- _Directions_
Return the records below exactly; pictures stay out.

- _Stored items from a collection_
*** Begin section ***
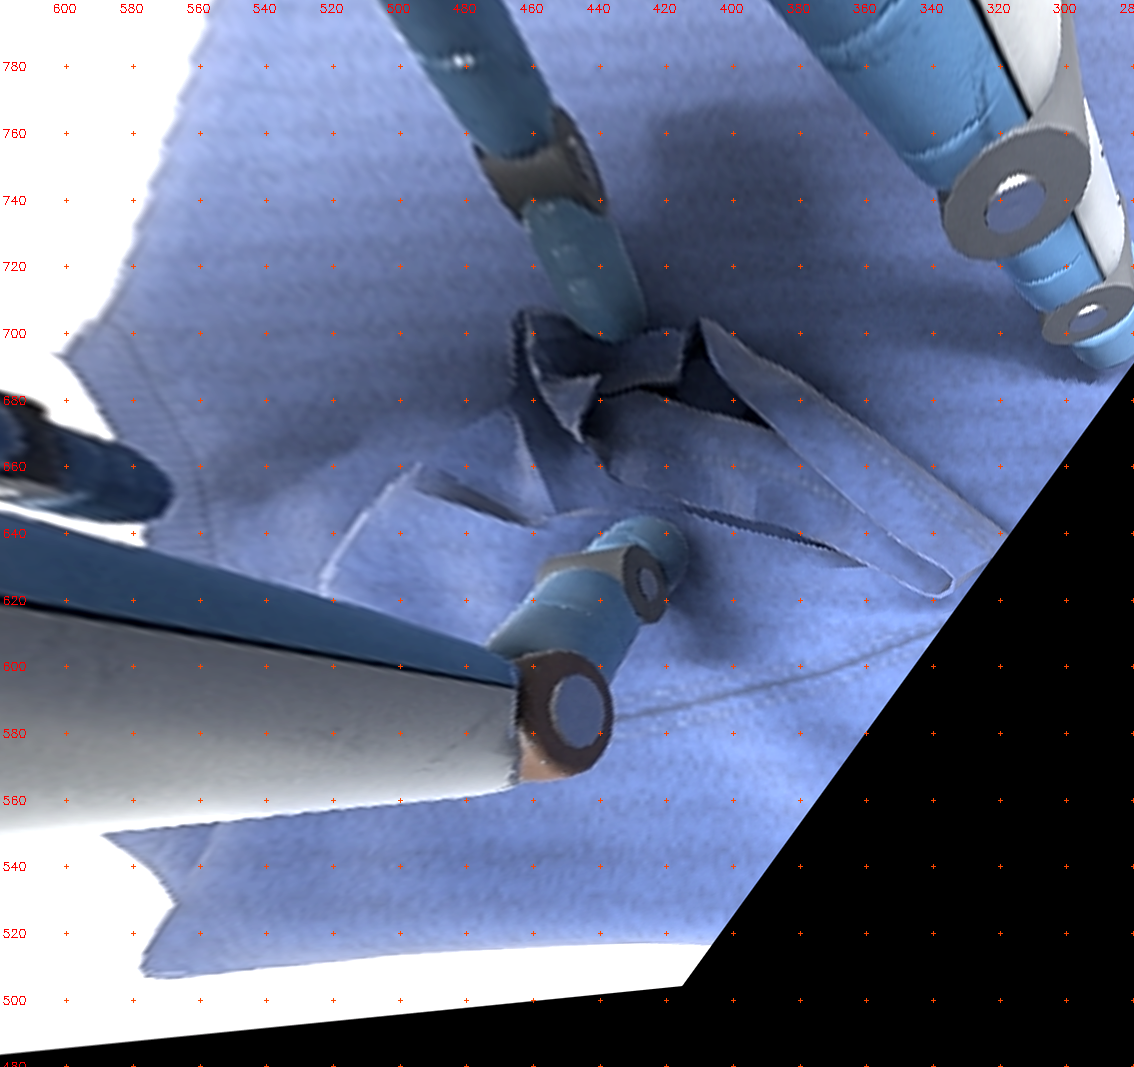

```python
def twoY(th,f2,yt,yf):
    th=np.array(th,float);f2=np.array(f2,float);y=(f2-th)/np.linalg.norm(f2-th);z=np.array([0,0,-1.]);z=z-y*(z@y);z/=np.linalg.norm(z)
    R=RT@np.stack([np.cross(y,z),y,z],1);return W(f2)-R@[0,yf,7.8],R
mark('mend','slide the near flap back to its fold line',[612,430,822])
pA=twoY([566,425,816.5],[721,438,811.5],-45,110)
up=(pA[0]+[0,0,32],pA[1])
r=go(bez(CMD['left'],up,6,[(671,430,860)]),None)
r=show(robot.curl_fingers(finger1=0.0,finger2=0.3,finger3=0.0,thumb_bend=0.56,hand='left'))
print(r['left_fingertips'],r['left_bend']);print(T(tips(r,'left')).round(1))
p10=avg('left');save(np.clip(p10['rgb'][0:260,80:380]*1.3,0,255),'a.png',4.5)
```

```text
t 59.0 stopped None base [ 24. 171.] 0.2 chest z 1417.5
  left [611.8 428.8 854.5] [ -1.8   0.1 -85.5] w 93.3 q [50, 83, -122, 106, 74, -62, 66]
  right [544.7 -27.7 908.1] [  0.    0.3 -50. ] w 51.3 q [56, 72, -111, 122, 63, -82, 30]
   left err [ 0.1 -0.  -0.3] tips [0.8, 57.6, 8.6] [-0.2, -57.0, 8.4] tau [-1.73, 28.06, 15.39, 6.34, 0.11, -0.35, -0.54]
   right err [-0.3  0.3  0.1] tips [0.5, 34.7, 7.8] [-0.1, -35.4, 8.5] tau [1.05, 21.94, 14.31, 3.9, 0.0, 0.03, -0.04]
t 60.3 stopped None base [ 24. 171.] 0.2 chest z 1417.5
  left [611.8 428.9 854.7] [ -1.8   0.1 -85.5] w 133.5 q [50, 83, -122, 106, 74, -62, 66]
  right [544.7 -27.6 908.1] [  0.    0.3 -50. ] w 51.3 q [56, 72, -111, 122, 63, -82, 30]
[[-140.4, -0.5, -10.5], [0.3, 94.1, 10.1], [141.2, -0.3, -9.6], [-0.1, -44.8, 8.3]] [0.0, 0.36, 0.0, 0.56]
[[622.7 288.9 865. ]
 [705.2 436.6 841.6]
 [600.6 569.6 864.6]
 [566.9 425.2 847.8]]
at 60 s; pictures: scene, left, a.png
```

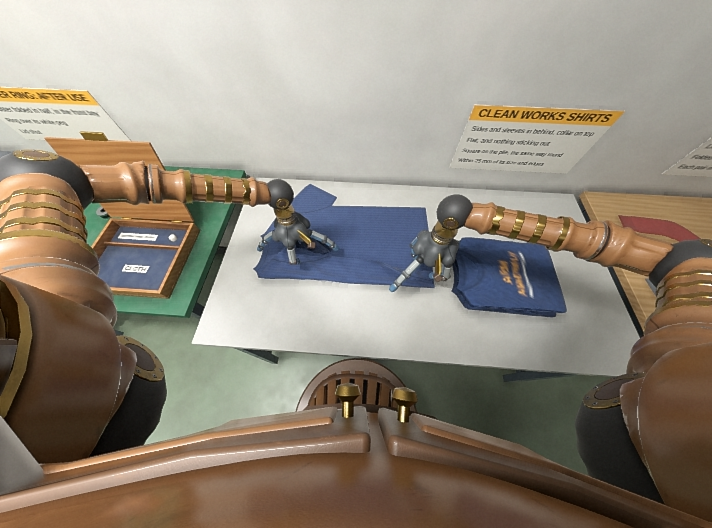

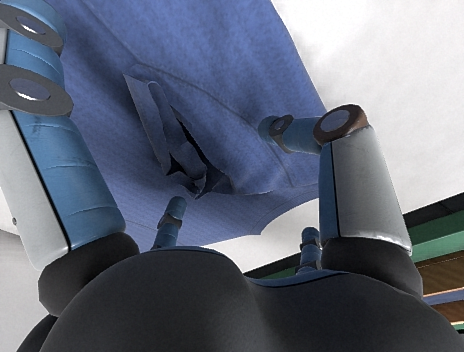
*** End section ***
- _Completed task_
```python
def twoY(th,f2,yt,yf):
    th=np.array(th,float);f2=np.array(f2,float);y=(f2-th)/np.linalg.norm(f2-th);z=np.array([0,0,-1.]);z=z-y*(z@y);z/=np.linalg.norm(z)
    R=RT@np.stack([np.cross(y,z),y,z],1);return W(f2)-R@[0,yf,7.8],R
mark('mend','slide the near flap back to its fold line',[612,430,822])
pA=twoY([566,425,816.5],[721,438,811.5],-45,110)
up=(pA[0]+[0,0,32],pA[1])
r=go(bez(CMD['left'],up,6,[(671,430,860)]),None)
r=show(robot.curl_fingers(finger1=0.0,finger2=0.3,finger3=0.0,thumb_bend=0.56,hand='left'))
print(r['left_fingertips'],r['left_bend']);print(T(tips(r,'left')).round(1))
p10=avg('left');save(np.clip(p10['rgb'][0:260,80:380]*1.3,0,255),'a.png',4.5)
```

```text
t 59.0 stopped None base [ 24. 171.] 0.2 chest z 1417.5
  left [611.8 428.8 854.5] [ -1.8   0.1 -85.5] w 93.3 q [50, 83, -122, 106, 74, -62, 66]
  right [544.7 -27.7 908.1] [  0.    0.3 -50. ] w 51.3 q [56, 72, -111, 122, 63, -82, 30]
   left err [ 0.1 -0.  -0.3] tips [0.8, 57.6, 8.6] [-0.2, -57.0, 8.4] tau [-1.73, 28.06, 15.39, 6.34, 0.11, -0.35, -0.54]
   right err [-0.3  0.3  0.1] tips [0.5, 34.7, 7.8] [-0.1, -35.4, 8.5] tau [1.05, 21.94, 14.31, 3.9, 0.0, 0.03, -0.04]
t 60.3 stopped None base [ 24. 171.] 0.2 chest z 1417.5
  left [611.8 428.9 854.7] [ -1.8   0.1 -85.5] w 133.5 q [50, 83, -122, 106, 74, -62, 66]
  right [544.7 -27.6 908.1] [  0.    0.3 -50. ] w 51.3 q [56, 72, -111, 122, 63, -82, 30]
[[-140.4, -0.5, -10.5], [0.3, 94.1, 10.1], [141.2, -0.3, -9.6], [-0.1, -44.8, 8.3]] [0.0, 0.36, 0.0, 0.56]
[[622.7 288.9 865. ]
 [705.2 436.6 841.6]
 [600.6 569.6 864.6]
 [566.9 425.2 847.8]]
at 60 s; pictures: scene, left, a.png
```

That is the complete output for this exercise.